Review: I Want to Die, but I Want to Eat Tteokbokki

I Sat Down with the International Smash Hit

Earlier this year, the English speaking world was treated with the sequel to Baek Sehee’s best-selling memoir/self-help book, I Want to Die but I Want to Eat Tteokbokki. The original, which was self-published in Korea in 2018 and received its translation and international release in 2022, became a runaway success, selling 400,000 copies in Korea and, as of 2024, a million copies worldwide. Those are strong numbers for any book, but for a nonfiction work on the subject of mental health and therapy, it is frankly astonishing. And a week or so ago, I finally decided to sit down with the best-selling sensation. 

…It’s actually pretty bad. 

The structure of the work gets established early on, and Baek (Baek is actually her surname; the order is reversed in Korean) sticks to it for about 80% of the book’s length.
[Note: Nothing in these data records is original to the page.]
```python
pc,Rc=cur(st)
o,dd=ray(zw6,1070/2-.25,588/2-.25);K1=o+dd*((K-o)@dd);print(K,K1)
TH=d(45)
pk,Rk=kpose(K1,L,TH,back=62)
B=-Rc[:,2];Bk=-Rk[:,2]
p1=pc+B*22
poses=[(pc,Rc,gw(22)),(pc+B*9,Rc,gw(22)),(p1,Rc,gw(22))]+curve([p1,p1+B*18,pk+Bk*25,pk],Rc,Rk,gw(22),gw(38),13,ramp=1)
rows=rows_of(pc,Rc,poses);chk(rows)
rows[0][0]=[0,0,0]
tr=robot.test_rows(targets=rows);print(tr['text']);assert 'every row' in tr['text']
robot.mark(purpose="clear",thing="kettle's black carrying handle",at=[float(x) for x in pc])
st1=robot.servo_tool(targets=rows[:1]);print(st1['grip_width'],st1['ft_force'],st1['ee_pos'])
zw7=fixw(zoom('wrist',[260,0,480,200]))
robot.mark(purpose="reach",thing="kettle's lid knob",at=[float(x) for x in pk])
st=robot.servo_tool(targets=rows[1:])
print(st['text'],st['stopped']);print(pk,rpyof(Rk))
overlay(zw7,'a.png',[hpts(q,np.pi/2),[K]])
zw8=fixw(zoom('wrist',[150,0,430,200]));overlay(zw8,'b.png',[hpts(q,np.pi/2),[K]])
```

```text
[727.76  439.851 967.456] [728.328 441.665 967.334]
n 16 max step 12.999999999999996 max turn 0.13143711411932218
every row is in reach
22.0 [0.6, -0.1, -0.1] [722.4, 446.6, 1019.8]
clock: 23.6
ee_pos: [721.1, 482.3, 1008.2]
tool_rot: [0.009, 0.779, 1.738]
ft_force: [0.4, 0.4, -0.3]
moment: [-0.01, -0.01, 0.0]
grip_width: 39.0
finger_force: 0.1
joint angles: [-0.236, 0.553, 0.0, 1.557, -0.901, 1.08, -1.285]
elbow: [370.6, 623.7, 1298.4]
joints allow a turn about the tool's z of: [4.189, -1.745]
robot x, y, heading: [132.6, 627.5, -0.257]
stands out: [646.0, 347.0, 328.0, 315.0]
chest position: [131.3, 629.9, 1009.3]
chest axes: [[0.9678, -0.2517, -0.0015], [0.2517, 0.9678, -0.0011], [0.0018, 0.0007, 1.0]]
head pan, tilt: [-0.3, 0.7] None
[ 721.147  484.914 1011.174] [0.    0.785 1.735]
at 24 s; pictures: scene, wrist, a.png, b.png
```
There will be a brief introduction to the mental health topic that Baek wants to explore, followed by an excerpted transcript from one of her therapy sessions, and the chapter will then end with some more generalized (and usually more positive) thoughts on the subject. There is nothing wrong with this structure. It’s totally solid. The issues are unrelated to the basic form of the work. 

My issues with this book were entirely related to a) the quality of the writing and b) the quality of the ideas discussed. 

Let’s take those in order. 

The Writing

When it comes to translated works, there are certain kinds of badness that a reader needs to be able to get over. Sometimes certain expressions may simply be deeply dependent on the host language, requiring a skillful translator in order to convert the spirit of the sentiment while navigating various issues of usage and connotation that may obscure or distract from the author’s meaning. At least some of the issues with this book may be of that variety. When you run into passages like the following: 

I want to shed all tedious emotions…I don’t want others’ emotions or behaviors dominating my mood, or negative thought processes imprisoning me in the land of extremes. 

Or

To me, sadness is the path of least resistance, the most familiar and clost-at-hand emotion that I have. A habit that has encrusted itself onto my everyday.

Here’s a little piece of advice from someone who is not bilingual but nonetheless knows how to write a sentence that doesn’t suck: if ever you are writing or translating anything and you find yourself using the word “encrusted,” it’s time to ask some questions like “Is my heart still this?”  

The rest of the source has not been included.